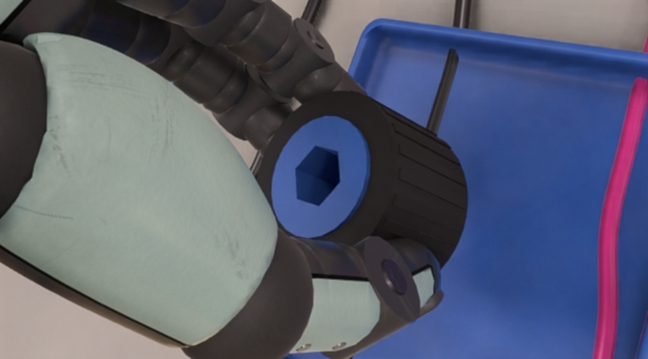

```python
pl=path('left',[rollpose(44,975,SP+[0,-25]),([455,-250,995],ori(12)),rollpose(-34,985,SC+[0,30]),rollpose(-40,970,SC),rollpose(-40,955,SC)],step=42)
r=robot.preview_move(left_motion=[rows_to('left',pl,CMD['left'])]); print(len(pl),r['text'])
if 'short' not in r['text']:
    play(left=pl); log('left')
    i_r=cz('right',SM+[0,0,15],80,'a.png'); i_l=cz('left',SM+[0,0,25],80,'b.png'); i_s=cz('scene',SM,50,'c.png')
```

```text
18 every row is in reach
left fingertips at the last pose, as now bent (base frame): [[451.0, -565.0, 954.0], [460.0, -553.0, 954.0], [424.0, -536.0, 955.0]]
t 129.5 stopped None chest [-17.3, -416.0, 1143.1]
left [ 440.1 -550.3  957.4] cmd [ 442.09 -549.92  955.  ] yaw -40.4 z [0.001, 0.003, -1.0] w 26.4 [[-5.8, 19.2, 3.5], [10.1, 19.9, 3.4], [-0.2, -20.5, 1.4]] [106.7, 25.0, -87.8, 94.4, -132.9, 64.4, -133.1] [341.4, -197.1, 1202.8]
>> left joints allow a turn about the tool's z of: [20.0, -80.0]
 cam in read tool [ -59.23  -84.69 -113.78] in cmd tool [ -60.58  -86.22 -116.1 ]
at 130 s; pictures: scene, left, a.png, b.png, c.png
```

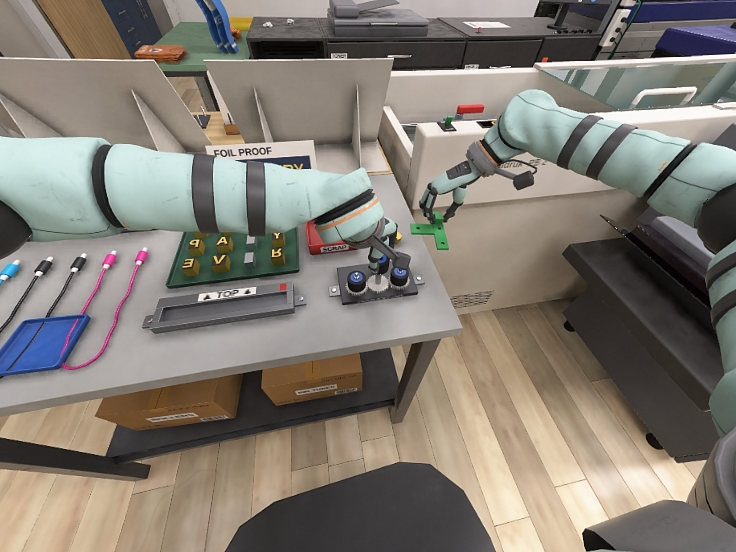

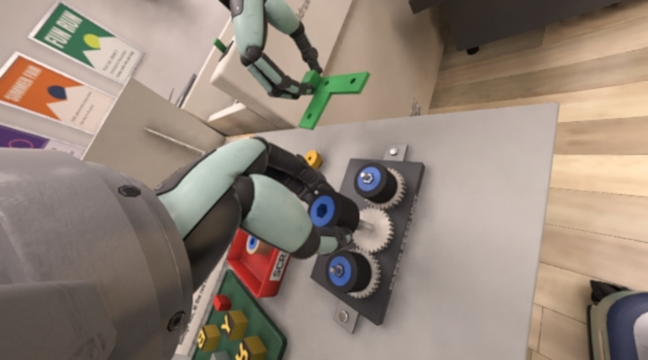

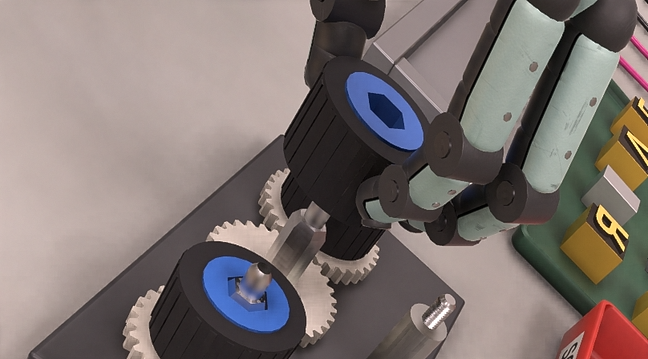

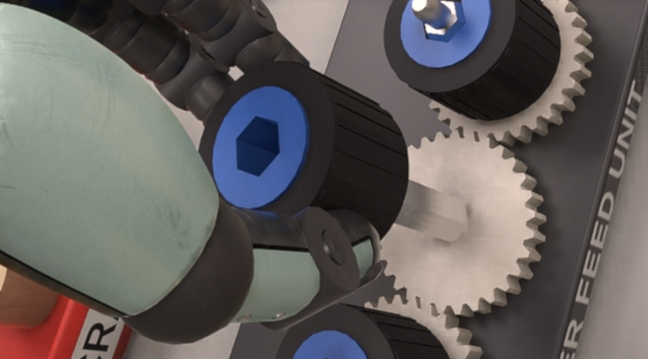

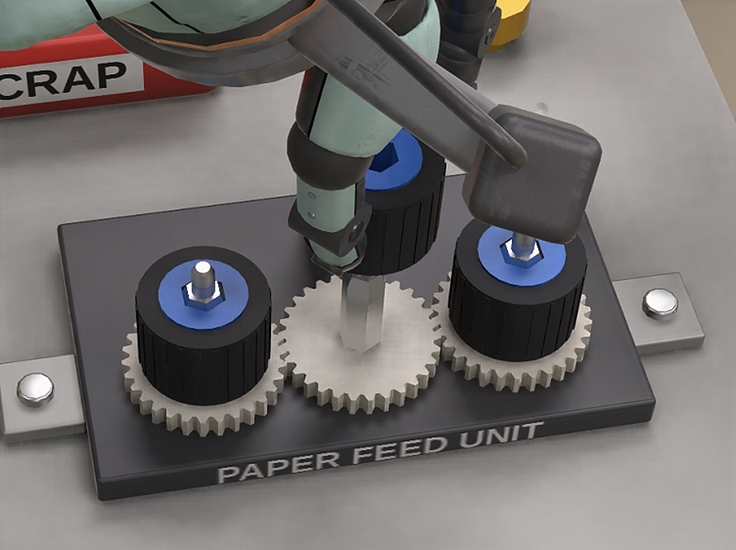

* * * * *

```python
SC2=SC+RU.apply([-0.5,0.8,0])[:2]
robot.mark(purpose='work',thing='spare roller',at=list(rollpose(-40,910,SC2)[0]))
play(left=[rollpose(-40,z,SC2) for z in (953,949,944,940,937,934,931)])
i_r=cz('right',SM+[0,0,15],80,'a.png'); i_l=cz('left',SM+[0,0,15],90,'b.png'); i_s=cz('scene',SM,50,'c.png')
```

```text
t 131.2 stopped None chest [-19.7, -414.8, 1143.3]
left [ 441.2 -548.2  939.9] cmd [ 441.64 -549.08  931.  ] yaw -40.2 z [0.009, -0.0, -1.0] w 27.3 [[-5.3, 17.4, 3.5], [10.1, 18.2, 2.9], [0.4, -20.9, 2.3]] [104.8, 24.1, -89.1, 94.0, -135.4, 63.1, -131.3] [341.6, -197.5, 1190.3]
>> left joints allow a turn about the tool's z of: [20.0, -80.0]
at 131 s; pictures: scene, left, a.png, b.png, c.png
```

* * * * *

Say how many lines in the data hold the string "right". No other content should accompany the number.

2